Dansby had just walked out from the team's facility as he spoke. Waiting for him were a handful of fans, hoping for an autograph from one of their newfound heroes. A child, wearing a Larry Fitzgerald jersey, smiled wide as Dansby signed his paper.
This is how life-long devotion is won -- by winning playoff games.
When the Cardinals returned from their 33-13 beating of the Carolina Panthers early Sunday, a large crowd greeted them at the airport and at their facility.
It was 4:30 Sunday morning.
"After we found out the championship game was going to be played here, we saw a line around the building (team facility) and down the sidewalk," Whisenhunt said. "You're like, 'Wait a minute, is this real?' People are fired up. You hear them honking when the go by on the road next to here."
Until this run, the Phoenix-Arizona Cardinals had played in two playoff games, winning one in 1998. They had never won a division title until winning the NFC West this season. Even so, there were doubters. Most thought they were a so-so team winning a division that was a joke. The Cardinals didn't exactly play that well down the stretch to give people hope either.
But after the Cardinals beat the Atlanta Falcons in the wild-card round, the interest got stronger. When they beat Carolina, and then learned the NFC Championship Game would be in their stadium, the area went nuts. The Cardinals actually had a real chance to win a championship, something the franchise hasn't done since 1947 when it played in Chicago. That's a long time, two cities and three names ago.
On the local sports-talk shows, no wonder it's Cardinals, Cardinals and more Cardinals.

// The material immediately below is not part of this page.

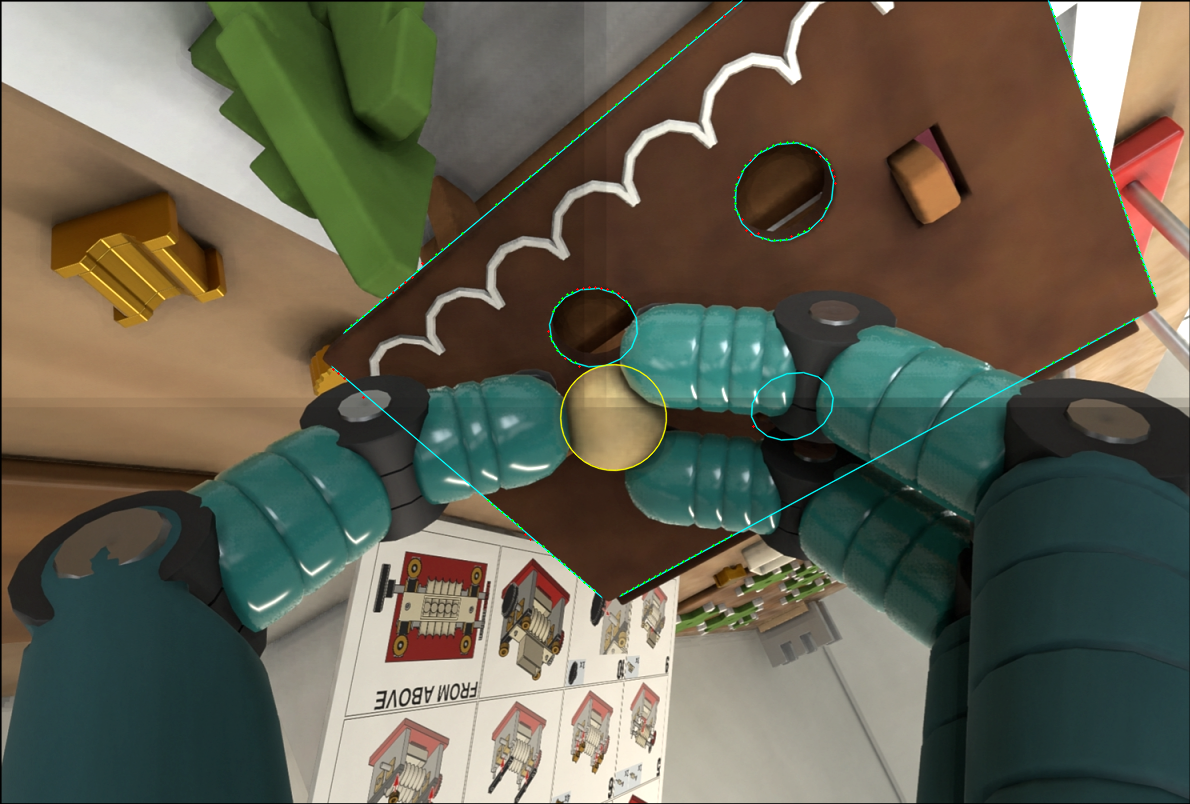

"They have turned this town upside down," said Mike Jurecki, who hosts a morning sports-talk show on a Phoenix radio station. "This town has been starving for a winning football team, whether it's ASU or the Cardinals. It's such a transient community. Everybody is from somewhere else. But now everybody has jumped on board. I've never seen it like this before and I've been covering them for 13 years. It's remarkable how they've turned it around. If they get to the Super Bowl and win it, they will be the No. 1 team in town."
The Cardinals -- those football-playing Cardinals.
"People will know us now," Smith said. "Cardinals? Baseball? Do you believe that?"